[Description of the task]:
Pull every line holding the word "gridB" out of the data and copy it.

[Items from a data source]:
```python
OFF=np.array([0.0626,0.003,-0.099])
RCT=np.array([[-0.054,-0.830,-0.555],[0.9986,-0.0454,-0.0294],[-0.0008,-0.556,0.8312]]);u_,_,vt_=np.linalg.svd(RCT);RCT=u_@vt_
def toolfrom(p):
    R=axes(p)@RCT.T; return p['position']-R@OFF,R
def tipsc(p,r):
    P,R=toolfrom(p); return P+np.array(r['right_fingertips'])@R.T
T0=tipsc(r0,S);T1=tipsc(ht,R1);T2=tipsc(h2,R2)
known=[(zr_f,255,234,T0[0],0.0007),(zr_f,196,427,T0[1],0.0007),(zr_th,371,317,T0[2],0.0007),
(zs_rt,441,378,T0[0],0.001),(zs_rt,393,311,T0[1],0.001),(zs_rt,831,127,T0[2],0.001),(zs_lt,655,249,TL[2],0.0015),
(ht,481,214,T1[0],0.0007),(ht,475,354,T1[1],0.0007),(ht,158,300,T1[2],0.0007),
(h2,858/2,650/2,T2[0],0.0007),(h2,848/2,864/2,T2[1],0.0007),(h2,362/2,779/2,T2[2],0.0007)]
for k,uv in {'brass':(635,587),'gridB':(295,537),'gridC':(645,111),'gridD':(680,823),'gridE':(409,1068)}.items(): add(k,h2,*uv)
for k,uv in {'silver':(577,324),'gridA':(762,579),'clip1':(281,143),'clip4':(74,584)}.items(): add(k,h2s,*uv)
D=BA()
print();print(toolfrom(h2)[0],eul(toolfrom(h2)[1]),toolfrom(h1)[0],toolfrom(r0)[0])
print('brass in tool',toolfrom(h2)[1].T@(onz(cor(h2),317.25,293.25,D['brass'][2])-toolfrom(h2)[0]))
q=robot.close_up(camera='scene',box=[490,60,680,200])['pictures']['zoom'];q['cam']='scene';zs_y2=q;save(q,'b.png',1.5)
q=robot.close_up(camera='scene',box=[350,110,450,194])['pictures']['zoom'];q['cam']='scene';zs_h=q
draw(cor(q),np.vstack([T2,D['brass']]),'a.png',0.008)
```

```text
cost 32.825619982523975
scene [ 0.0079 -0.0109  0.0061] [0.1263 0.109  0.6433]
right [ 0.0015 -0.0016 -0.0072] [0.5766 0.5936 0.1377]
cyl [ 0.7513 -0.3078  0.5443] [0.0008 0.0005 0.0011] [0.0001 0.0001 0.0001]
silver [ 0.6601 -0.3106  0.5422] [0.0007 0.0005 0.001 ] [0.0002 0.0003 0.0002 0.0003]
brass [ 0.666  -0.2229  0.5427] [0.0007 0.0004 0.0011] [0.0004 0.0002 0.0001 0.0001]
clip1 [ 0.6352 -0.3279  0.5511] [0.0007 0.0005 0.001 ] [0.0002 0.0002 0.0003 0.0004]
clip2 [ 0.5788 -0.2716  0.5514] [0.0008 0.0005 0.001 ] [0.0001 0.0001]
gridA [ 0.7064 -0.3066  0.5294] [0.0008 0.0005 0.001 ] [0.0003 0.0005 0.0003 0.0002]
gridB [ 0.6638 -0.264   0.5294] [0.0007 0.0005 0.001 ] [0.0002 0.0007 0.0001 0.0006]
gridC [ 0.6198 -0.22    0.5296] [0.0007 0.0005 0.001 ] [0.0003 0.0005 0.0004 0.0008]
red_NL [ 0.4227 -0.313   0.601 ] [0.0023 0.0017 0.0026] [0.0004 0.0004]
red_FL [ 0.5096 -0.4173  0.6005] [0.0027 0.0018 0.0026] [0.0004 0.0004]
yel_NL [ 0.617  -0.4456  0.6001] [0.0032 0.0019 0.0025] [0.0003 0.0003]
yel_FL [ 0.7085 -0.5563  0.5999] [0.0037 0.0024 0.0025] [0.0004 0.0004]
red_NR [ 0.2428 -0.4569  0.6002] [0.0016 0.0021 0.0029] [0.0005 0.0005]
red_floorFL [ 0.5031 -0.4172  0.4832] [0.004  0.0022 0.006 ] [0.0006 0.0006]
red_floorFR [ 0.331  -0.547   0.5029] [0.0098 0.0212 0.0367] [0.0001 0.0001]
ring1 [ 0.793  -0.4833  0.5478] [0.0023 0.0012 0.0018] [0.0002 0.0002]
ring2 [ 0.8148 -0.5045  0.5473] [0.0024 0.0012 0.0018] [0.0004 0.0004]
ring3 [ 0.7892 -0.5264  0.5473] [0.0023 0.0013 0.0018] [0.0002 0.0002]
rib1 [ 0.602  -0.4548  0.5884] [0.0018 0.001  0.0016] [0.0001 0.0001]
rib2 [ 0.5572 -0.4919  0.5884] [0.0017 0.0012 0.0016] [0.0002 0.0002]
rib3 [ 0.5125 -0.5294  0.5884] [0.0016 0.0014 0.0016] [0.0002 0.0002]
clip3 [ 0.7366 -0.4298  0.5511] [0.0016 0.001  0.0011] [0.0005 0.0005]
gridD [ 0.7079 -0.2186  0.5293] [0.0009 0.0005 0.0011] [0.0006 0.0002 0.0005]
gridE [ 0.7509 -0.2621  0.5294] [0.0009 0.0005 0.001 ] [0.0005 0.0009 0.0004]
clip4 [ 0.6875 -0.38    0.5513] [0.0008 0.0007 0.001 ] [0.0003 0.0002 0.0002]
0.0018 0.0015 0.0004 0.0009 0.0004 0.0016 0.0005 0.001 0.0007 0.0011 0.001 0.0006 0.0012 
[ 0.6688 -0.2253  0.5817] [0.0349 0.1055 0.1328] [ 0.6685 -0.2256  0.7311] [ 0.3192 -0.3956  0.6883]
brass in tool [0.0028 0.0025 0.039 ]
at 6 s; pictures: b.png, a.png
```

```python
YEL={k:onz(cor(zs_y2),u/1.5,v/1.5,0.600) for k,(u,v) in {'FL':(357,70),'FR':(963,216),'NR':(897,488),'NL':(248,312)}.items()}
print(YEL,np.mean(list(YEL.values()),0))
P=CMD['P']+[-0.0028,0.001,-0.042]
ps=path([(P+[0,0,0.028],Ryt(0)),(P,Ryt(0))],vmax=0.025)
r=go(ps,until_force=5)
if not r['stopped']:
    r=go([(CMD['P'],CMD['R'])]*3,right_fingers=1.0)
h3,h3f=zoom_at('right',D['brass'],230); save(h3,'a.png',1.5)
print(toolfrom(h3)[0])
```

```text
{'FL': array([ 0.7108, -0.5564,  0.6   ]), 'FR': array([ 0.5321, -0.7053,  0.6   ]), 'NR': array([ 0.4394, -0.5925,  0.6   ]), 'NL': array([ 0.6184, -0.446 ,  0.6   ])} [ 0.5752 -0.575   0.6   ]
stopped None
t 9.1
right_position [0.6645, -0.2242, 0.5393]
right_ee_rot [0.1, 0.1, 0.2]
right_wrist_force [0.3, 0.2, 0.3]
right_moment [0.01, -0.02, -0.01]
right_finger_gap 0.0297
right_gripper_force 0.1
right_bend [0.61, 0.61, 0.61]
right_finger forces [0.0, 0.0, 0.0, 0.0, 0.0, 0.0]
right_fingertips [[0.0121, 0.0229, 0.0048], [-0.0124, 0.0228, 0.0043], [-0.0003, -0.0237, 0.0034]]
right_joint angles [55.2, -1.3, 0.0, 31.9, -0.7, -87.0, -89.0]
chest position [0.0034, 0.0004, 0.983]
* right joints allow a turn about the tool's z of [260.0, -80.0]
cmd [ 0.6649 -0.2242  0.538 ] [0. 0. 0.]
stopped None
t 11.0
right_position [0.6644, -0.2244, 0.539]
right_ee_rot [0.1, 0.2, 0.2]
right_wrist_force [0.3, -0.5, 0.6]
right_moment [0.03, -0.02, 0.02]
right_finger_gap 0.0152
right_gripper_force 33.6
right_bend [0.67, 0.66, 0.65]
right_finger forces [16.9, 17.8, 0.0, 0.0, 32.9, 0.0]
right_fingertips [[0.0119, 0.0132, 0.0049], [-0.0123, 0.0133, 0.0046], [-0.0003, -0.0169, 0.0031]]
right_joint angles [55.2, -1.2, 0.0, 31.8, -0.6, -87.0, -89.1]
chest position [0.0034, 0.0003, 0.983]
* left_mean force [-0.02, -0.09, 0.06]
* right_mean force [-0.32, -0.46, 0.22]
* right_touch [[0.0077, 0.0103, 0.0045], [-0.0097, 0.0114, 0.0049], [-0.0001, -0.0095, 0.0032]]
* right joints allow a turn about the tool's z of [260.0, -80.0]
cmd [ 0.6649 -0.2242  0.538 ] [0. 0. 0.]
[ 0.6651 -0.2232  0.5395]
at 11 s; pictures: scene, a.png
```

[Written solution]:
for k,uv in {'brass':(635,587),'gridB':(295,537),'gridC':(645,111),'gridD':(680,823),'gridE':(409,1068)}.items(): add(k,h2,*uv)
gridB [ 0.6638 -0.264   0.5294] [0.0007 0.0005 0.001 ] [0.0002 0.0007 0.0001 0.0006]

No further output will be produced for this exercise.